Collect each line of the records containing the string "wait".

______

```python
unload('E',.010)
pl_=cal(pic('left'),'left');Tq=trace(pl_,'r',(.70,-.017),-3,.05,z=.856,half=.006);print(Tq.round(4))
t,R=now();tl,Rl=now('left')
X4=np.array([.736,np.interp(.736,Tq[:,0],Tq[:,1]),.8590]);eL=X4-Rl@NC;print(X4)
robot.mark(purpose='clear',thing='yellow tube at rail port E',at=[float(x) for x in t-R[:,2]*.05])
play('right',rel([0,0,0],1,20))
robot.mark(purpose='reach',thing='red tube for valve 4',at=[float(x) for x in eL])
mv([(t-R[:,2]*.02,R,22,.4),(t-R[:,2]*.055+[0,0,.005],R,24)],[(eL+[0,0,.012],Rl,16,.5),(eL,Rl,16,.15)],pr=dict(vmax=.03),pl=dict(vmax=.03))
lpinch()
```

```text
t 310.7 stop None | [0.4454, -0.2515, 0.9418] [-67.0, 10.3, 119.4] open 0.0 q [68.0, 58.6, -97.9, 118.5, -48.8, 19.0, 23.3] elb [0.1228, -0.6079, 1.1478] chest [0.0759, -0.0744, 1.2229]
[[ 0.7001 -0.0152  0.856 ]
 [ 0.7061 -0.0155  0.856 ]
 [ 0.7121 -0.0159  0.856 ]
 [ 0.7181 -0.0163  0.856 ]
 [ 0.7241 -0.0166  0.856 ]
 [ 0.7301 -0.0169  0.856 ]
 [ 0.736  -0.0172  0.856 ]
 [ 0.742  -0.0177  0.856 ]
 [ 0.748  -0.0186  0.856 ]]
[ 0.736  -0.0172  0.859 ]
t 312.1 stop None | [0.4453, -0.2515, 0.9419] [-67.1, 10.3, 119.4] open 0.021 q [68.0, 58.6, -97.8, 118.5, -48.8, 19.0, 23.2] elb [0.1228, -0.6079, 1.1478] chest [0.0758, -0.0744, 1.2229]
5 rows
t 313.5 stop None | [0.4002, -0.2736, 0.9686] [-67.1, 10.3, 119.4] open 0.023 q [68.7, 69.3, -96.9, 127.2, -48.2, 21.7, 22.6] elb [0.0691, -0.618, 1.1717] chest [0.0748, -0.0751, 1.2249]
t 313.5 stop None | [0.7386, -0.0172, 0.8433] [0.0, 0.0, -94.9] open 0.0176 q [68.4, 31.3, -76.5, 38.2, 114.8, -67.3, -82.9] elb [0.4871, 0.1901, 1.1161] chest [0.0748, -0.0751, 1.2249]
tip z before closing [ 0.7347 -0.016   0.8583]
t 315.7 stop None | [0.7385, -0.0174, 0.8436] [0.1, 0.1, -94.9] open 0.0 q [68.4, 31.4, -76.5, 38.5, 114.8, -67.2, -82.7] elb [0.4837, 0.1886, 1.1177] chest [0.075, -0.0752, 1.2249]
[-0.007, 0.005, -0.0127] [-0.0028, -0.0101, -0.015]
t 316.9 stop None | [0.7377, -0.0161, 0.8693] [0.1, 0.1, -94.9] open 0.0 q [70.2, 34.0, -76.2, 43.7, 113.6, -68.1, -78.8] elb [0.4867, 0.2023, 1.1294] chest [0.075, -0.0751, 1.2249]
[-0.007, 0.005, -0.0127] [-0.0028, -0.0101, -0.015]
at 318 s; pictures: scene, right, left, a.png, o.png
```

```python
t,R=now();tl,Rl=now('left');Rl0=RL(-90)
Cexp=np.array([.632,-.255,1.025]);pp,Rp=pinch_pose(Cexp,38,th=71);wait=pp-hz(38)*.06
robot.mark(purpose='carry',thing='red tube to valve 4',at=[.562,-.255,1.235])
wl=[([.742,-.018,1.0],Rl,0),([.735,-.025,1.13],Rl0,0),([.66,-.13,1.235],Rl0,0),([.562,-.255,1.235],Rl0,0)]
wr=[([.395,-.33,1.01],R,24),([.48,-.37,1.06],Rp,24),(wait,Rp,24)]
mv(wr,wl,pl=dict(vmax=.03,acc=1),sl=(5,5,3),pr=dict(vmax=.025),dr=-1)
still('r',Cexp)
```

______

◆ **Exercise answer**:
Cexp=np.array([.632,-.255,1.025]);pp,Rp=pinch_pose(Cexp,38,th=71);wait=pp-hz(38)*.06
wr=[([.395,-.33,1.01],R,24),([.48,-.37,1.06],Rp,24),(wait,Rp,24)]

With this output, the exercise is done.